So weit so fort

Dana kraulte seit einer halben Stunde durch das Wasser der Schwimmhalle. Mit jedem Zug fühlte sie sich leichter und deshalb dachte sich nicht daran aufzuhören. Sie fühlte, wie die Sorgen von ihr abfielen, Schicht für Schicht, als sei sie eine Schlange, die sich häutet. Auf Wolken leben hatte sie einmal diesen Zustand genannt, es machte sie einfach glücklich. So oft es ging, gönnte sie sich diese Auszeit und mit der Zeit hatte sie beachtliche Oberarme entwickelt und auch ihr Kreuz war in die Breite gegangen, was einigen Leuten in ihrer Umgebung nicht sehr gefiel. Aber sie behielt es für sich, woher die körperliche Veränderung rührte. Ging sie in die Schwimmhalle, log sie, dass sie zum Einkaufen müsse und bat um Geld. Ihre Badesachen hielt sie in einem dornigen Gebüsch in der Nähe versteckt, dort hängte sie Handtuch und Badeanzug nach dem Schwimmen säuberlich auf und betete, dass niemand es finden möge.

Die Bademeister grüßten sie mit Respekt und das wollte etwas heißen, hatten sie doch für die meisten Badegäste nur Verachtung übrig. „Planscher“ oder „Pisspötte“ nannten sie diese in der Regel, weil sie alles dreckig machten und selten vernünftig schwimmen konnten. Vernünftig, das hieß, Bahnen ziehen, Klappe halten. Dana tat beides und deshalb war sie gern gesehen. Meditativ tauchte ihr Kopf auf und ab, die von den Dornen zerkratzen Arme holten weit aus, um den Körper nach vorn zu ziehen. Sie rempelte niemanden an und niemand rempelte sie an, elegant umschwamm sie alle Hindernisse und dabeiwirkte sie so sanft und ruhig, dass man sie fast hätte übersehen können. Mit der blauen Badekappe und dem schnittigen himmelblauen Sportbadeanzug war sie eins mit dem Wasser.

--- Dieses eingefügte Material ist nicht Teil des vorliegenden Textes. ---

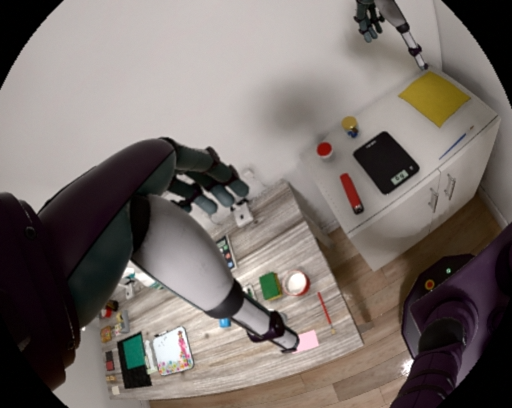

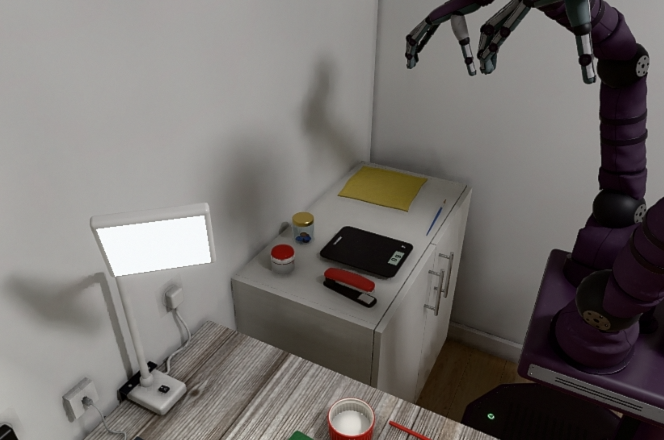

Tatsächlich bemerkte es daher eine ganze Weile niemand, dass sie im Wasser trieb, leblos und in der letzten Bewegung verharrt, den einen Arm zum Kraulen nach vorn gestreckt, den anderen dicht am Körper. Einer der Bademeister zog sie heraus und leitete sofort alle Rettungsmaßnahmen ein. Doch es war zu spät. Dana war an ihrem Glück ertrunken. In der Umkleidekabine fand man ihren Rucksack und Kleidung, doch es gab keinen Ausweis oder sonst irgendeinen Hinweis auf ihre Identität. Noch tagelang versuchten die Behörden herauszubekommen, wer sie war. Der entscheidende Tipp kam schließlich von einem syrischen Flüchtling, der sich eines Tages schüchtern bei den Bademeistern erkundigte, ob sie wüssten, weshalb die junge Frau nicht mehr kommen würde, mit der er sich oft nach dem Schwimmen unterhalten hatte. Wie sich herausstellte, war sie eine Perserin ohne Aufenthaltstitel gewesen. Er wusste nur ihren Namen; wo sie gewohnt hatte und wer ihre Eltern waren, vermochte er nicht zu sagen. Und so wurde die Leiche anonym auf einem städtischen Friedhof begraben. Dorthin kommt häufig der junge Syrer und weint.